Think About It: A picture worth 1,000 guns

I wrote this column following the Parkland shooting after thinking about ways to move beyond our inaction to answering, truly solving, the questions surrounding mass killings in schools. I promised myself to submit it to the Gazette after the next shooting. It’s only been three months.

Could it be that we are unable to take major steps to control gun violence because we are stuck in our own kindness?

I’m having a daytime version of a recurring dream, in some cases, presented as a waking nightmare. I, like many of you, have a visceral response to my own imagination when I attempt to imagine the terror and ravished bodies of 5 and 6-year-old and 16, 17, and 18-year-old children.

Most of us close our eyes and protect our children from images so terrible as to leave a lasting effect. Gratefully, persons who want to see those images are rare, and more likely characters in a horror movie. Regretfully, some do exist and are drawn to such images on the dark web.

Our public media are required to warn us of any pending images or language that can cause us the slightest discomfort. We are familiar with “warning, this contains mature content” or “warning, the images you are about to see may be difficult to view” or something like that.

What’s interesting is that the images or language are often harmless in that adults ought to be able to handle them. Recently, one of my columns carried the warning “The following column includes sensitive subject matter.” I didn’t mind because I believe that people should be offered the choice about whether to be exposed to certain images.

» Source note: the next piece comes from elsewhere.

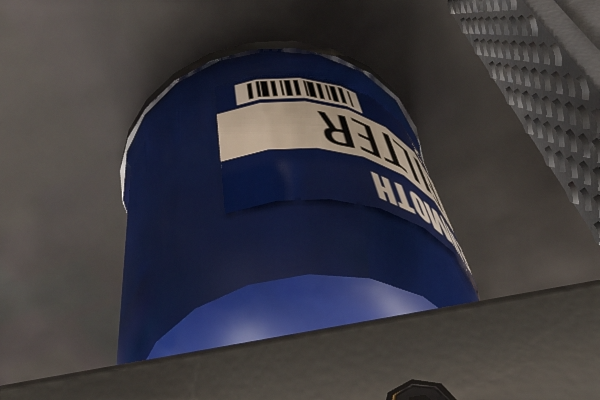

We are often warned before scenes from war are shown. Who really, besides those dark web travelers, can see a parent carrying a dead child or anyone dying a painful death following exposure to chemical weapons and feel anything but tremendous sorrow, anguish and outrage?

What concerns me is that we readily participate in this kind protection from truth and allow ourselves this deception of reality.

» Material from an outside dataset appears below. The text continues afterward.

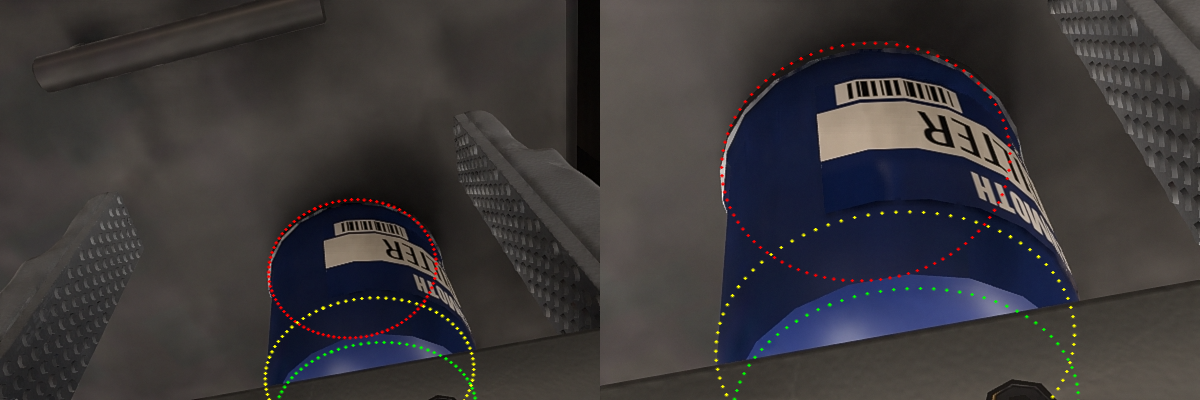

How much does our avoidance of gun-caused carnage lead us into a false understanding that it really isn’t as bad as we think? Do such shields allow us to live in denial of harsh realities? Does our own avoidance and denial cause us to believe that there is no need to change the culture, the environment and ourselves?

Do such shields and denial allow us to be manipulated by interests that wish to step between us and any action that might prevent gun violence?

Disturbing images disturb

At this moment many of you should be protesting this lead-in to the conclusion to always offer choice to view or not view disturbing images but to always show the images. We should not hide the harsh realities, particularly of the violent massacre of children by a weapon that shreds the bodies and lives of many in the briefest of time.

I make your argument for you. Who wishes the loved ones of victims to see and repeatedly experience the final terrible moments of a person so precious in their lives.

I don’t, but it’s the only reluctance I have which is lessened every time I see the amazing strength of parents who lost a child and children who saw other children blown apart or, later as they escaped, stepped over the torn-up bodies of their friends. Those strong voices have put themselves on the front lines of a debate to control gun violence — not gun control, gun violence control.

They will be there even though the political forces of the NRA, self-named gun rights advocates, the controlling party in Congress and the ever-elastic President of the USA advance again now that the victims’ bodies have been buried.

Our “I’ll take the heat” President proposes the NRA safe policies of tightening the holes in background checks, funding more mental health services and arming teachers.

Do we forget that shortly after his inauguration, this President with the support of his party signed the order rescinding a President Obama regulation that required the Social Security Administration to submit names of those receiving SSA benefits due to mental health disability for use in background checks?

Do we forget it is this President and his party that want to eliminate Obamacare that includes a provision for mental health? Do we forget that teachers should be the best teachers and not the best marksmen when we minimize their influential role by offering more money to carry a gun and not to create responsible and educated adults?

It’s all so easy … except that it isn’t.

Limited horror bandwidth

Seems like we can only handle horror for so long and must retreat to the normalcy of our lives or the legislative process which can only make “incremental” progress. Translated to mean pretend or no progress.

It makes more sense to me to keep showing the images and having the children tell their story often than to wait for another shooting and more slaughter. There is a possibility that repeated exposure to graphic images should we dare look will bring out our responsible adults.

Experts in trauma counseling tell us that the best antidote to PTSD, feelings of vulnerability and anxiety following experiencing or witnessing trauma such as mass killings is talking, telling the story, sharing. Hearing “we will learn from your tragedy” and “we will keep you safe from now on” is medicine for living through terror.

We must see what they saw so we will act to control gun violence in any way we can.

We can do that. We can face the harsh realities, commit not to forget, and band together as responsible adults and citizens to support public safety, especially our children’s.

Bertha Cooper spent her career years as a health care organization and program administrator and consultant and is a featured columnist in the Sequim Gazette. Cooper has lived in Sequim with her husband for nearly 20 years.